I was deluged by strangers asking stomach-churning questions about my sexual experience. I was pressured to meet men with whom I’d never before communicated.
So I wasn’t surprised that a vulnerable teenager, Ashleigh Hall, was groomed on Facebook before being brutally raped and killed.
The article is written by Mark Williams-Thomas. Here’s his biog:
Mark is a former police detective who has far-reaching experience of working at the centre of high profile investigations. During Mark’s police service, he specialised in child protection and major crime and he is renowned throughout the UK’s police forces as well as the national media for his expertise in these areas.
It’s an odd story. Facebook isn’t really a chat site – and it’s certainly not Chatroulette, where there are plenty of men ready and waiting to jack off in front of you (sfw). Presumably Williams-Thomas set his privacy settings to zero and befriended loads of strangers. But how did those strangers find him (her) so quickly?
Fast forward twelve hours and the online version of Williams-Thomas’s article has undergone some editing. New title: I posed as a girl of 14 online. What followed will sicken you. And new text, with Facebook replaced with an unnamed ’social networking site’.
Even after 15 years in child protection, I was shocked by what I encountered when I spent just five minutes on a social networking site posing as a 14-year-old girl. Within 90 seconds, a middle-aged man wanted to perform a sex act in front of me.
The url, though, has not been changed: I-posed-girl-14-Facebook-What-followed-sicken-you.html
So what gives? If it was Facebook that Williams-Thomas was using, then why turn so coy? And if it wasn’t, how on earth could the Mail have pretended it was?
Update: Via Twitter, I asked Williams-Thomas for clarification. Here’s his reply:
So why was Facebook named in the first place?

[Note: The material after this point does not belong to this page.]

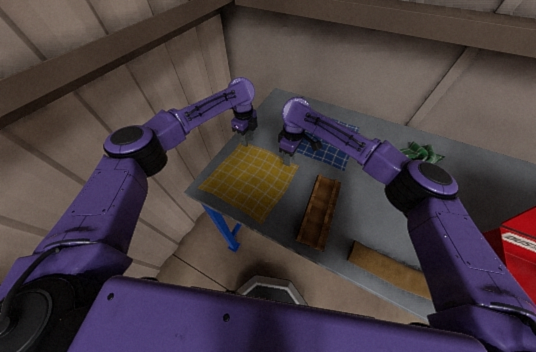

Update 2: Apparently the story – with Facebook named – was a front page splash in the print edition, and then a double page spread inside.

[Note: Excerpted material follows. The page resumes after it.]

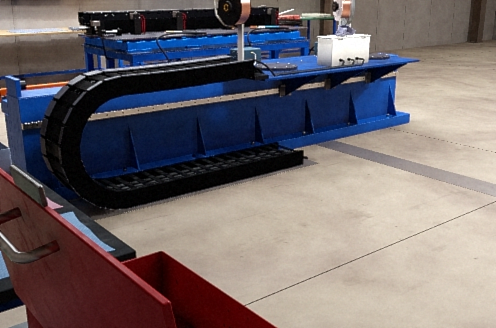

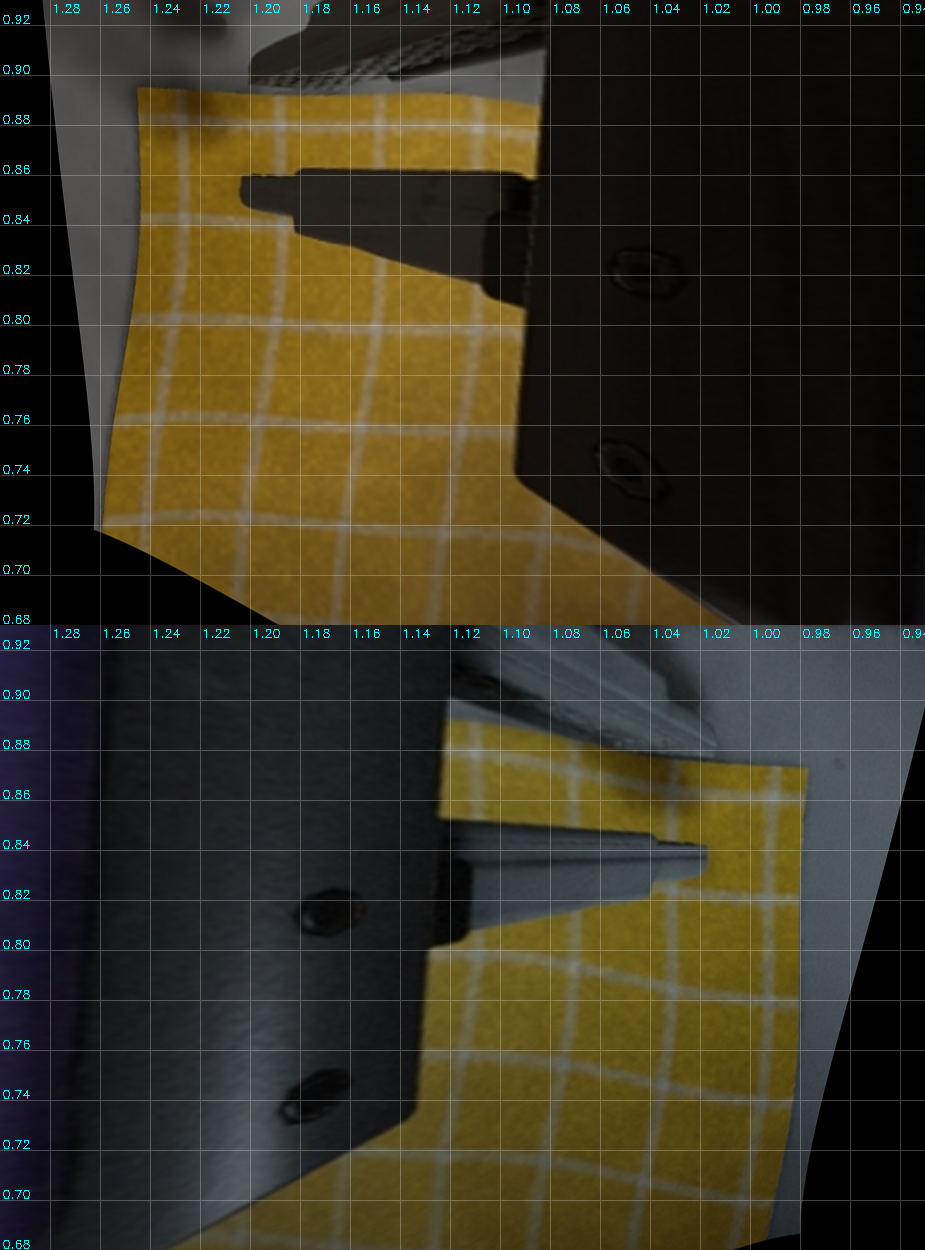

Update 3: Just had a call from Facebook – they’re incandescent and say that:
- Williams-Thomas claims that he was 100% clear that his social network experiment had not involved Facebook.
- When the Mail sent him a first draft of the story with Facebook named, he asked for them to make a correction.
- Even so, they went ahead and published a story their own expert had warned them was untrue.
When Facebook protested, the Mail corrected the online story, but not the printed version, which had already hit the news stands. Their online retraction failed to include any apology or explanation of their mistake.
Facebook says that legal action against the Mail is pending. What an extraordinary piece of negligence and/or malice from the paper!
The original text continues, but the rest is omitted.